Centrale de départ, interface du juge-arbitre. (Omega)

De quoi remettre en cause le seuil de 0,100 seconde ? Pas vraiment selon Christophe Lemaitre : "On met beaucoup de moyens pour travailler la réactivité, car des courses se jouent dessus. Ça ne me surprend pas qu'il y ait de plus en plus de temps à la limite du 0,100 seconde. Mais tant qu'une étude ne nous prouve pas qu'on peut descendre en dessous de ce temps de réaction, nous les sprinters, on ne remet pas en cause la règle". 

Sensibilité des capteurs 

Mais une donnée attire particulièrement l'attention sur ces championnats du Monde 2022 : plus de 25 temps de réaction ont été enregistrés à moins de 0,115 seconde sur le 100 m masculin et sur le 110 m haies. D'ordinaire, il n'y en a presque aucun. "Il y a toujours des réglages de sensibilité sur lesquels le technicien de Seiko peut jouer. L'appareil de Seiko est-il plus sensible par rapport à d'habitude ? Statistiquement parlant, ça attire l'attention", pointe Kevin Legrand en réaction à un tweet de Pierre-Jean Vazel, entraîneur spécialiste du sprint. 

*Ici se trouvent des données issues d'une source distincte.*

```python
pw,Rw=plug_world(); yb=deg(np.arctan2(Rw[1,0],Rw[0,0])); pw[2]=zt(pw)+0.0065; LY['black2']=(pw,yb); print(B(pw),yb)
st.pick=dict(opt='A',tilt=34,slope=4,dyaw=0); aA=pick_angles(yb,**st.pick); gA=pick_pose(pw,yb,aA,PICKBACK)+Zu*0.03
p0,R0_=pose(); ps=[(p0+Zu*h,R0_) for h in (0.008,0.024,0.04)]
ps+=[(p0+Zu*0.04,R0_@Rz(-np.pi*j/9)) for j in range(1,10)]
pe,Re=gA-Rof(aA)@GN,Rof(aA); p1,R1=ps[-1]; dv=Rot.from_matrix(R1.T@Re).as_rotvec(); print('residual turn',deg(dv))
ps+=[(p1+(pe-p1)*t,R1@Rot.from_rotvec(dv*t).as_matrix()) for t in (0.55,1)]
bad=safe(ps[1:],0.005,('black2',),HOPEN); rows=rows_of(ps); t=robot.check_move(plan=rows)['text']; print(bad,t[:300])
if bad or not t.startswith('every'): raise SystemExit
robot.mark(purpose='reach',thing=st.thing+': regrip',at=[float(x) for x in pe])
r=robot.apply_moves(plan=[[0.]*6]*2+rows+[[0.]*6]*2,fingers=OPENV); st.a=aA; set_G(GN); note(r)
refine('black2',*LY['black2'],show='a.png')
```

Si des voix s'élèvent autour de la limite du dixième de seconde, aucun consensus ne semble exister. Trois entreprises se partagent le marché : Seiko (qui officiait aux Mondiaux et donc sur la course de Devon Allen), Omega (aux JO et en Diamond League) et Finish Linx (prestataire pour Matsport sur les championnats d'Europe). Tous sont homologués par World Athletics. Seiko et Omega mesurent directement la force de l'athlète dans les starting blocks (la pression) tandis que Finish Linx utilise l'accéléromètre (le mouvement). Le signal est ensuite traité en courbe de poussée que le juge voit apparaître sur son écran de contrôle. 

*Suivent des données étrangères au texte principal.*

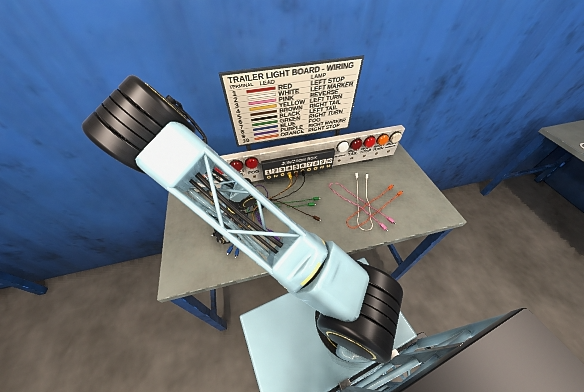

"L'algorithme n'est pas connu des starters. Très peu de gens savent précisément comment est calculé le temps de réaction", explique Kevin Legrand. 

"A l'arrière du plot de départ, il y a un capteur de pression qui mesure 4 000 fois par seconde la force horizontale d'un athlète. On a un impact énorme pour l'athlète en cas de disqualification. Il faut donc une technologie très précise et fonctionnelle."

Alain Zobrist, CEO d'Omega Timing

à franceinfo: sport

Un algorithme pas si mystérieux à entendre le chronométreur officiel des Jeux olympiques (qui n'officiait pas sur les Mondiaux d'Eugene), Omega. "Il n'y a rien de sorcier, répond Alain Zobrist, CEO d'Omega Timing. Juste un calcul de pression en continu, tout simple, qui transmet l'information auprès de la centrale faux départ". Le doute n'existe donc pas du côté d'Omega. La machine, rigoureusement exacte dans sa détection, applique le seuil imposé par World Athletics.

Décision arbitrale

Au-delà des machines techniques, la disqualification demeure un choix arbitral, toutes les données en main. Par exemple, dans le cas de Devon Allen, les juge-arbitres interrogés ne partageaient pas le même avis.

Devon Allen en finale du 110m haies, le 17 juillet 2022 à Eugene. (POOL FOR YOMIURI / YOMIURI)

Pour Nicolas Doumeng, c'est finalement... Grant Holloway, sacré champion du monde, qui aurait dû être pénalisé. "Depuis cet hiver, il monte après les autres au "prêt". Le starter est obligé de l'attendre et il impose donc son rythme. Le faux départ d'Allen pourrait donc être provoqué par une attente trop longue." Une interprétation que ne partage pas tout à fait Kevin Legrand : pour lui, le faux-départ de Devon Allen ne tient pas à ce mouvement parasitaire. VAR ou centrale de départ, la décision reste humaine.